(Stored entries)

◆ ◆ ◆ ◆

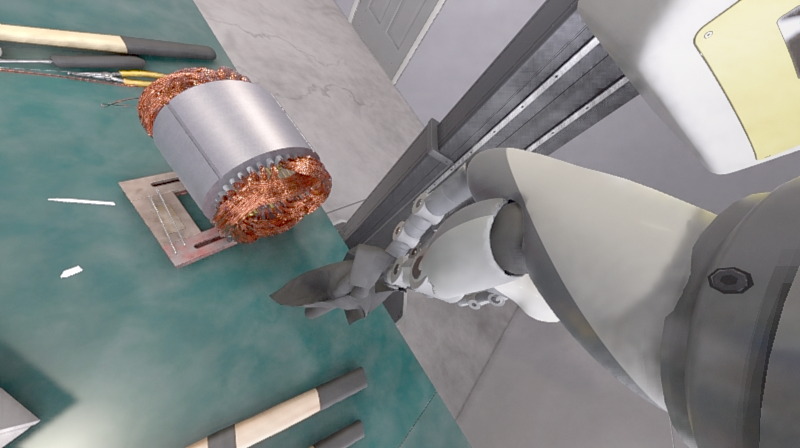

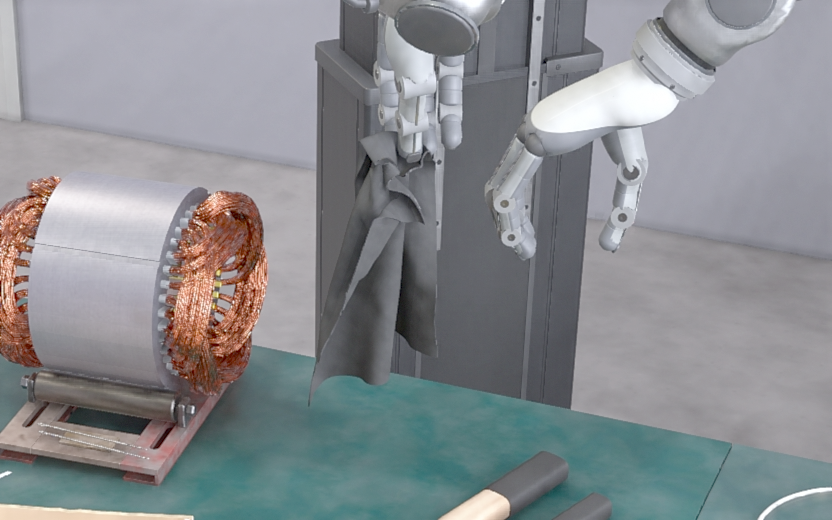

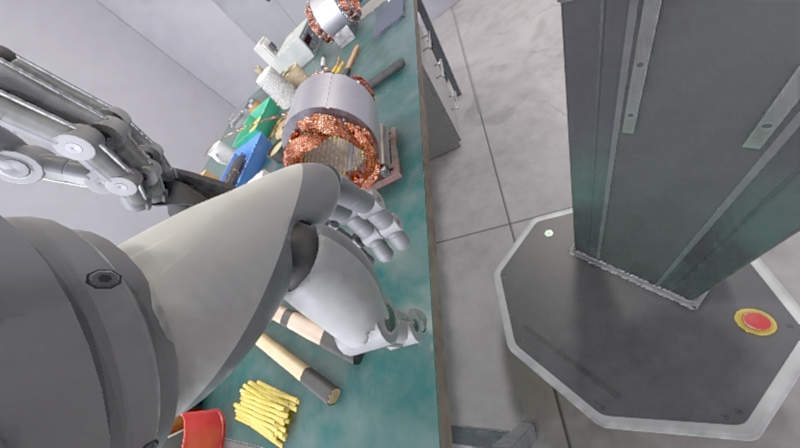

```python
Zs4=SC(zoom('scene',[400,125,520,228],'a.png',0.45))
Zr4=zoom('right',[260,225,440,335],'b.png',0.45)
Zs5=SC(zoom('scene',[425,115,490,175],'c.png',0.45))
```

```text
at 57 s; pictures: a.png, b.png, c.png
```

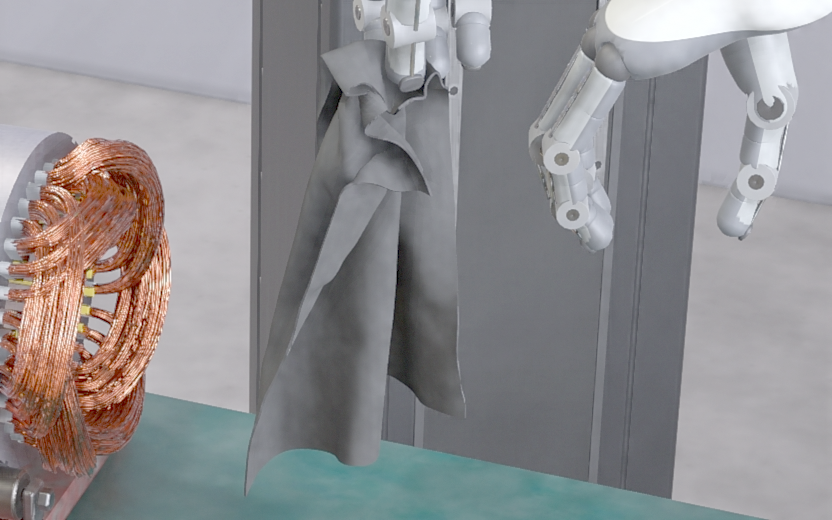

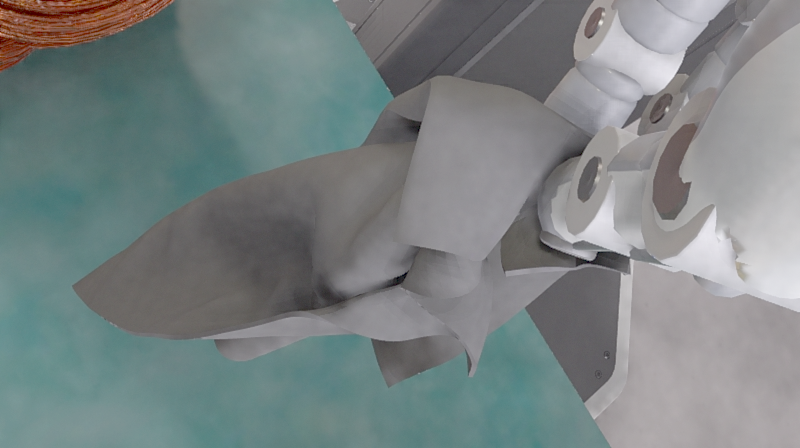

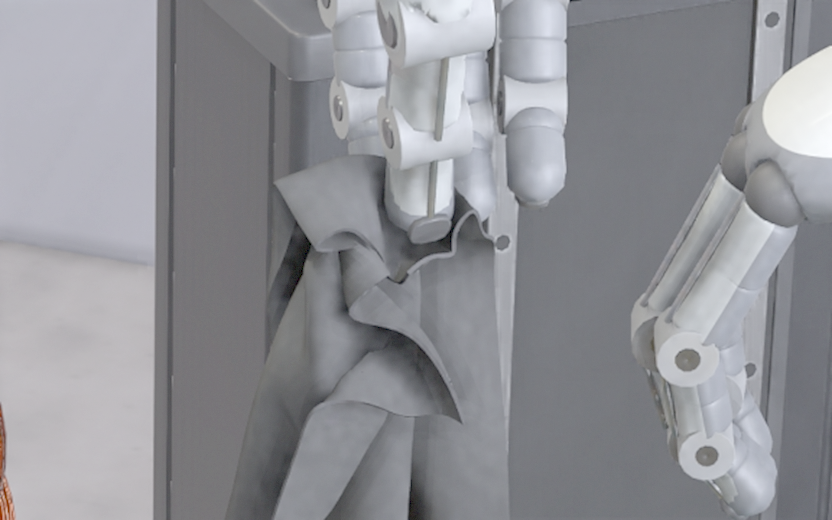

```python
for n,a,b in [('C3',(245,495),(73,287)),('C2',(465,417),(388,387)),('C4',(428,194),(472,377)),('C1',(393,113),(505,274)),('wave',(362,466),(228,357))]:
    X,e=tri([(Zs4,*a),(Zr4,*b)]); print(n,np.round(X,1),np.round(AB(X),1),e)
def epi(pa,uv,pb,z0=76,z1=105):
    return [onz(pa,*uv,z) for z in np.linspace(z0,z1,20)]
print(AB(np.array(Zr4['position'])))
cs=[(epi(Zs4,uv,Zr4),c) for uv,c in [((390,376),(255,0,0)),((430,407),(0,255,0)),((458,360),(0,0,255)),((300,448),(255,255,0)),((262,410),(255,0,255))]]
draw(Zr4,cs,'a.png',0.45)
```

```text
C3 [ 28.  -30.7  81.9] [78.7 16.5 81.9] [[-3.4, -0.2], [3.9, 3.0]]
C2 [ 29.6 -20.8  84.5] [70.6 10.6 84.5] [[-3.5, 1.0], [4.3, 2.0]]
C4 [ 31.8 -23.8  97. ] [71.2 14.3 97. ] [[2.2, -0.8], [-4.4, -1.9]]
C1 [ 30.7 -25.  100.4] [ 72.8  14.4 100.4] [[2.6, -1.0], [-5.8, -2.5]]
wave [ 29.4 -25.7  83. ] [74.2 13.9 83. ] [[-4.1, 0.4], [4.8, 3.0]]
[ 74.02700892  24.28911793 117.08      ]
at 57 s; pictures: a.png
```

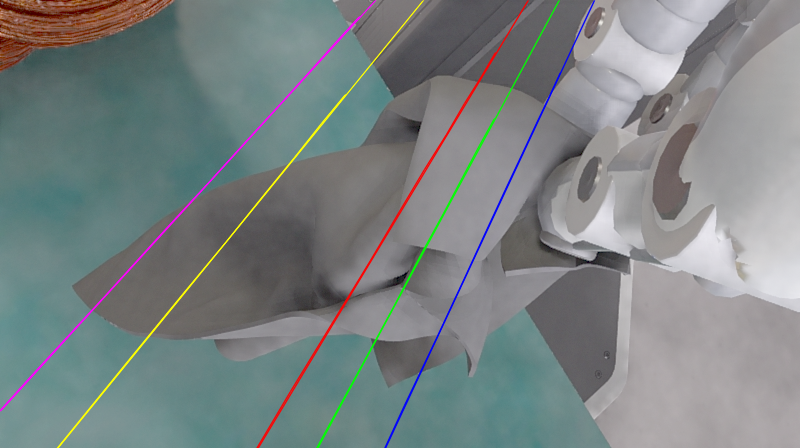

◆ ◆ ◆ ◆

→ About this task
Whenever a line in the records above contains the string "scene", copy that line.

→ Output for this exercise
Zs4=SC(zoom('scene',[400,125,520,228],'a.png',0.45))
Zs5=SC(zoom('scene',[425,115,490,175],'c.png',0.45))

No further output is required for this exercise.